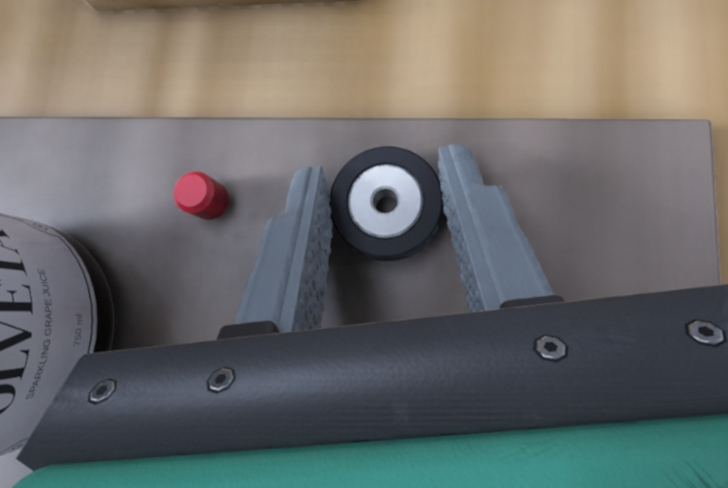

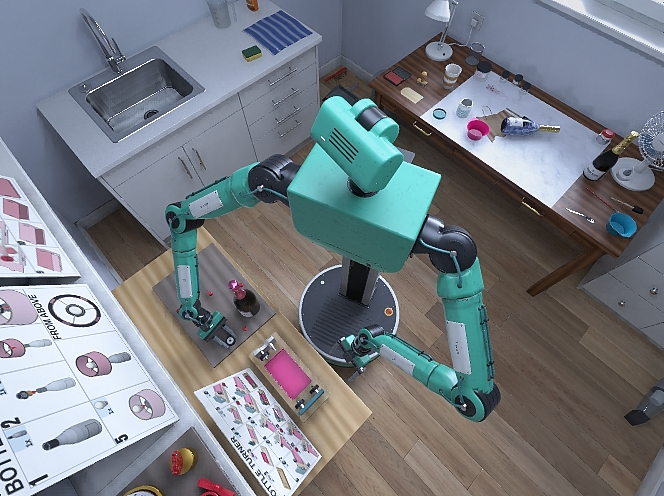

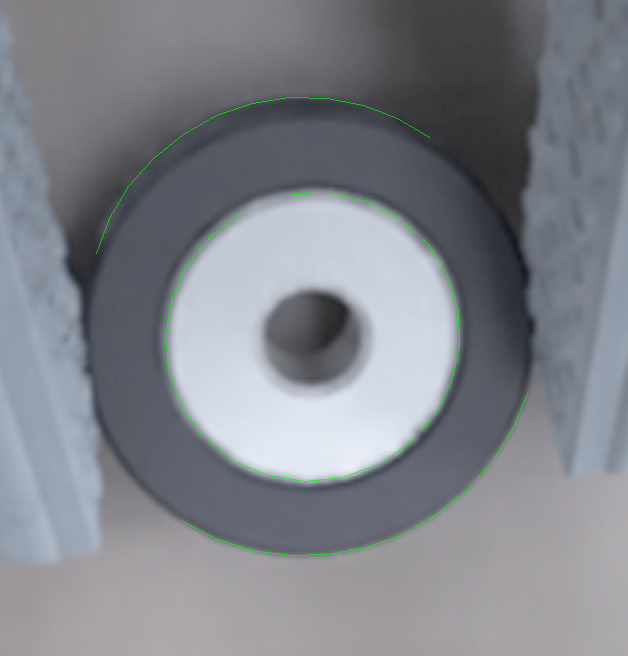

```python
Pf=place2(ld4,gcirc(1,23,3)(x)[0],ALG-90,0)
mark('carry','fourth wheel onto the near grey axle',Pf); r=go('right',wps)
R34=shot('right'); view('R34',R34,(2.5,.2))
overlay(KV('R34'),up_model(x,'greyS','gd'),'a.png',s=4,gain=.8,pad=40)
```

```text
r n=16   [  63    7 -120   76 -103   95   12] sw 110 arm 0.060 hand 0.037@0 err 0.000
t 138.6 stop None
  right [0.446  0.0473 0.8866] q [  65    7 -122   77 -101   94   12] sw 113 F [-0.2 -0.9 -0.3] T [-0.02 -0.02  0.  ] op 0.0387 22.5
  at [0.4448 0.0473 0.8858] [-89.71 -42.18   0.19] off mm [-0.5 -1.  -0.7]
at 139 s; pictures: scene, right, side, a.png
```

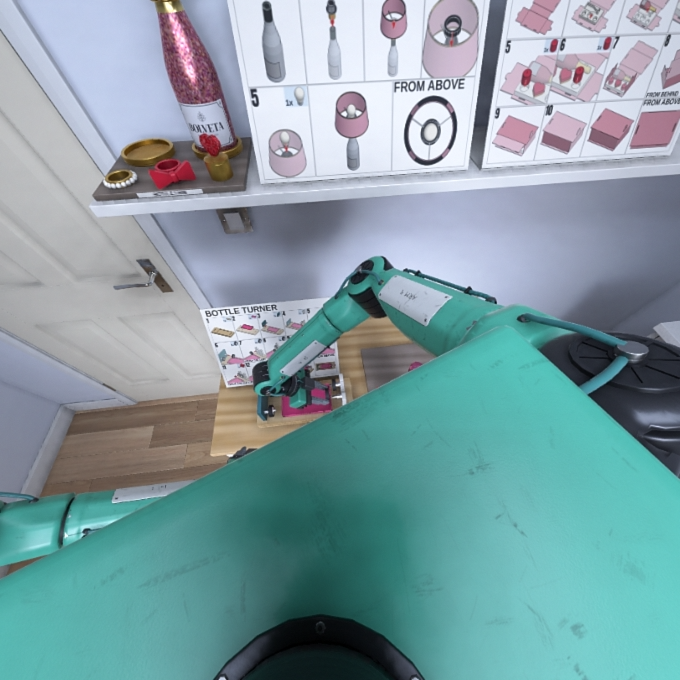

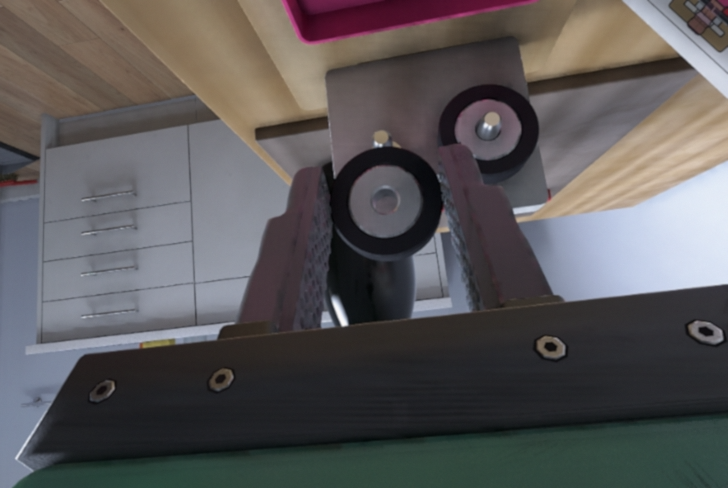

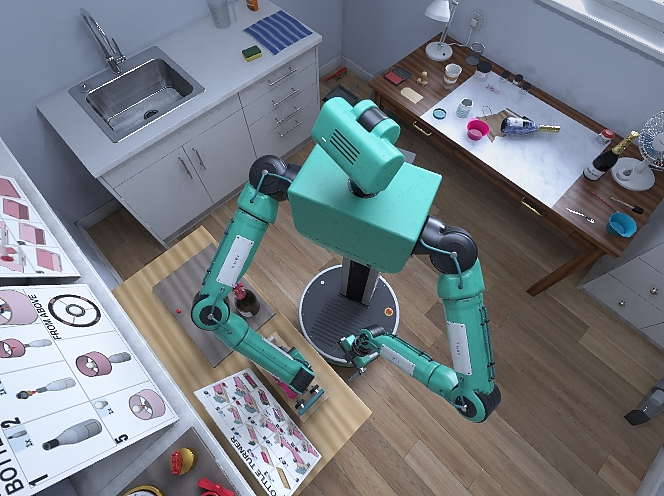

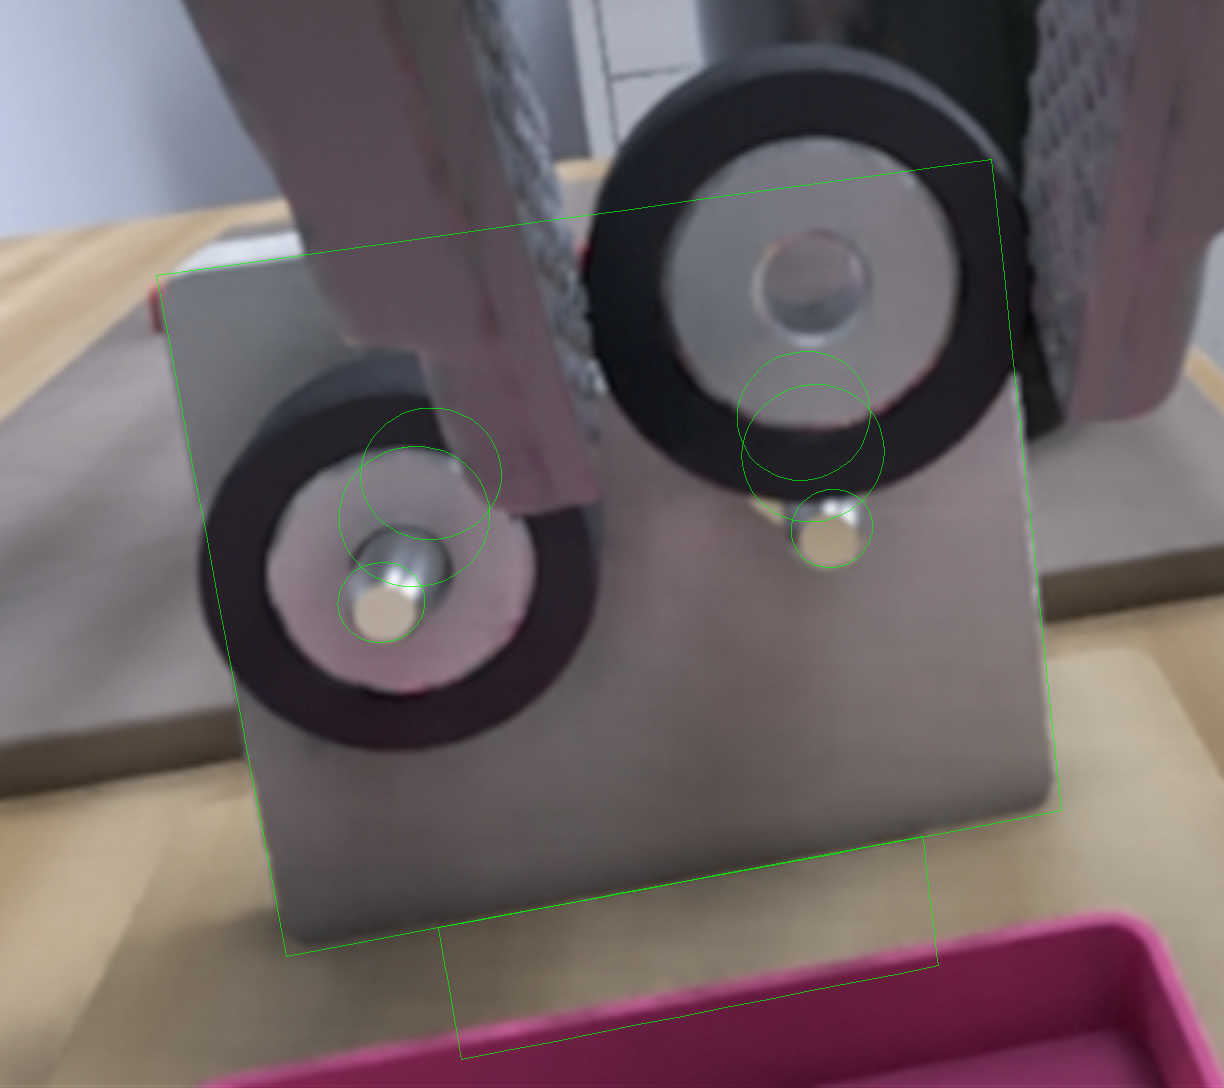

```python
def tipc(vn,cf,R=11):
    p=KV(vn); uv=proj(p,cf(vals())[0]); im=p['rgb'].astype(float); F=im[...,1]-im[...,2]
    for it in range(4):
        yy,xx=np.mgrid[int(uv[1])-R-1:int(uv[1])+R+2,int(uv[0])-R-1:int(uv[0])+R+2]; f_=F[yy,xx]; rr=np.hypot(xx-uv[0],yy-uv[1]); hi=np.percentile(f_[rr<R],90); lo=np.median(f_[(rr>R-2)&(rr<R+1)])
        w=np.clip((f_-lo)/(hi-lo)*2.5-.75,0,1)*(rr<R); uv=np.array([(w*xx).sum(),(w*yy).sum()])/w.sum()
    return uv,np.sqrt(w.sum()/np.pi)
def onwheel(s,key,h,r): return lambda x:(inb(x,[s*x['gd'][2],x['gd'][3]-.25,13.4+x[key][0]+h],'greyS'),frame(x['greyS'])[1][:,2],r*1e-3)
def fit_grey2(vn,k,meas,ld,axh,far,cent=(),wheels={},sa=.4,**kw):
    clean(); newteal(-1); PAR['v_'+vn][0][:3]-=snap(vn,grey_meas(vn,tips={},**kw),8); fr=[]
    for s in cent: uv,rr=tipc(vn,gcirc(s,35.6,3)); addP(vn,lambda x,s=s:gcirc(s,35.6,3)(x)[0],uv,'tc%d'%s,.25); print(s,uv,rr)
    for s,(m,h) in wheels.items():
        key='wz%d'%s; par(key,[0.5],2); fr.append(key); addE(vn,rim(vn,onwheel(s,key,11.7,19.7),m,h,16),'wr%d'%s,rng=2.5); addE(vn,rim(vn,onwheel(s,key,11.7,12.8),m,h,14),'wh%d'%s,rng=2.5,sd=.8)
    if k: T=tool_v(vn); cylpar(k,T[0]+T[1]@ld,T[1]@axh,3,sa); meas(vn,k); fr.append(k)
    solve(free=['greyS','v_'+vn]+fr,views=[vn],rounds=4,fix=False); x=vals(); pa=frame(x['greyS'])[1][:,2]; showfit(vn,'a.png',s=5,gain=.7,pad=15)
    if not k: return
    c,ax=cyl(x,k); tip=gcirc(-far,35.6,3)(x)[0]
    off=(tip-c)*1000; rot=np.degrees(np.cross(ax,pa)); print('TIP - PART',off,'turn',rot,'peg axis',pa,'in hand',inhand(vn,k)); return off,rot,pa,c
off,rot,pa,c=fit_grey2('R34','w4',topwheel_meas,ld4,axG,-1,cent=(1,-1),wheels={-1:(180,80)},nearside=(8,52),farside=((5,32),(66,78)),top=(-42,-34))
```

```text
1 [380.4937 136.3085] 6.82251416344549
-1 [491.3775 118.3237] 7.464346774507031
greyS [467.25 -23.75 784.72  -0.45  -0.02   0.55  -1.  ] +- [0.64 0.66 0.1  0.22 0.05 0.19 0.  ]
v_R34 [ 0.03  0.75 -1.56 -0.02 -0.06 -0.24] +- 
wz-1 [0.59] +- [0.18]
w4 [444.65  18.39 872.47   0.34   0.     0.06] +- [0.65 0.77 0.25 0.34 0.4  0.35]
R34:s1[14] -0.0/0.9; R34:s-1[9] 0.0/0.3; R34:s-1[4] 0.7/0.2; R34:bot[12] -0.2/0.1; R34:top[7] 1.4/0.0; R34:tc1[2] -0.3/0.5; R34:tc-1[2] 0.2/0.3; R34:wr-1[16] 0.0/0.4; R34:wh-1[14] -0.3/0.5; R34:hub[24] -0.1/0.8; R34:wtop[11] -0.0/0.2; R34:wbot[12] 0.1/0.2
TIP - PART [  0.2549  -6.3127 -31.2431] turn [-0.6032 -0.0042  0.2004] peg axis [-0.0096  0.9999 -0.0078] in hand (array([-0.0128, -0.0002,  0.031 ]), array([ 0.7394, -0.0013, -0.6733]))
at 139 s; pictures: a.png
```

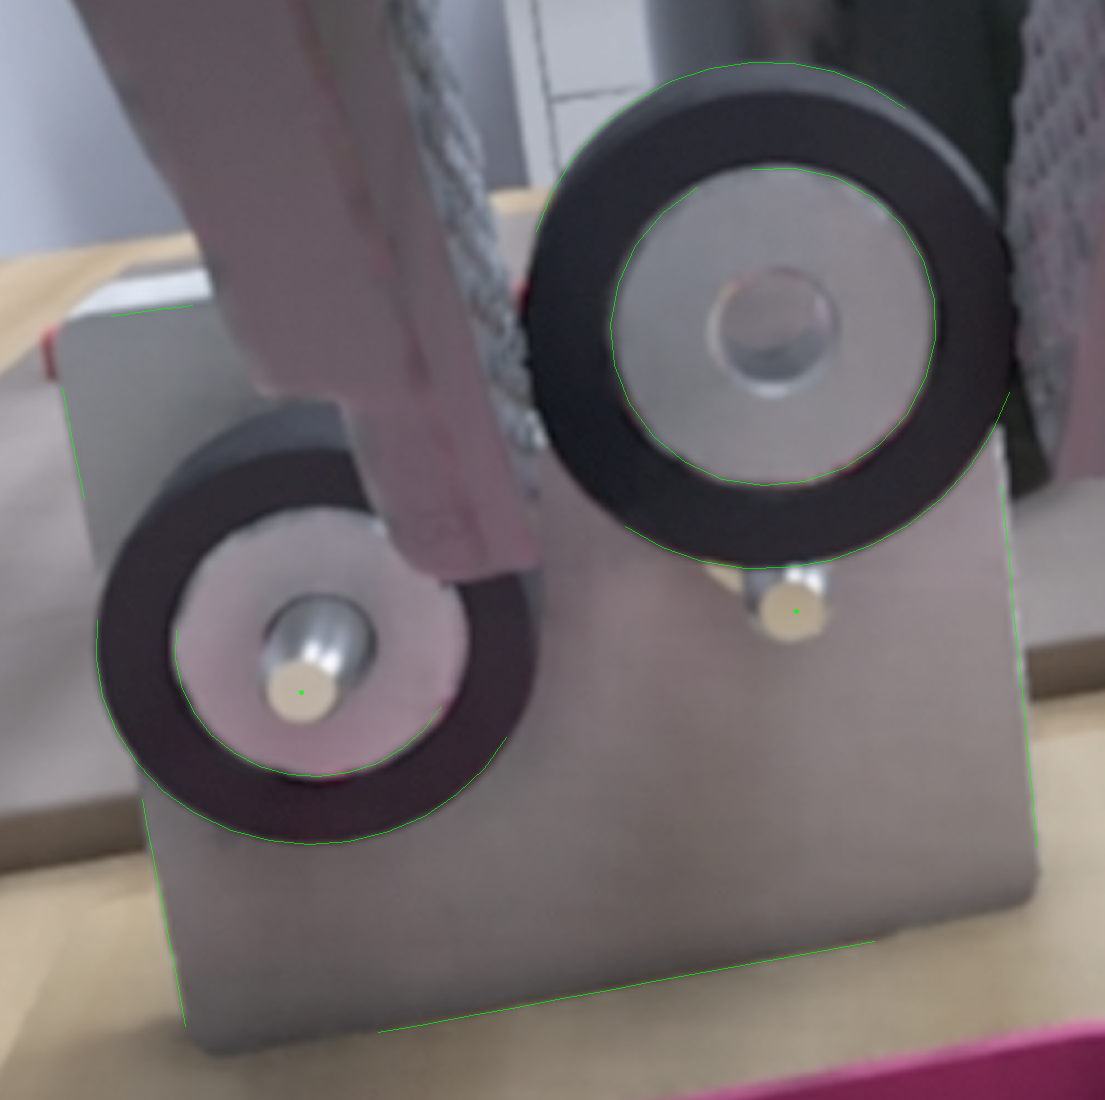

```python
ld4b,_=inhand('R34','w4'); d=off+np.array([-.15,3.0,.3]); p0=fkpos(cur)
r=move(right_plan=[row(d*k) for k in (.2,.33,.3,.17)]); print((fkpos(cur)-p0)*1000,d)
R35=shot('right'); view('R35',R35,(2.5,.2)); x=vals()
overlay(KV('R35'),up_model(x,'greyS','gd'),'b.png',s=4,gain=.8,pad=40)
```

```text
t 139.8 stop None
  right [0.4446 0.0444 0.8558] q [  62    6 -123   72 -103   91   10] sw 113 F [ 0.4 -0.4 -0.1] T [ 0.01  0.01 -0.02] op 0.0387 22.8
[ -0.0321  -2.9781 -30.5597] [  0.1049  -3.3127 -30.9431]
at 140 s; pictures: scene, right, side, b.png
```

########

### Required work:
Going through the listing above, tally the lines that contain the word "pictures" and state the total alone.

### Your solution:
3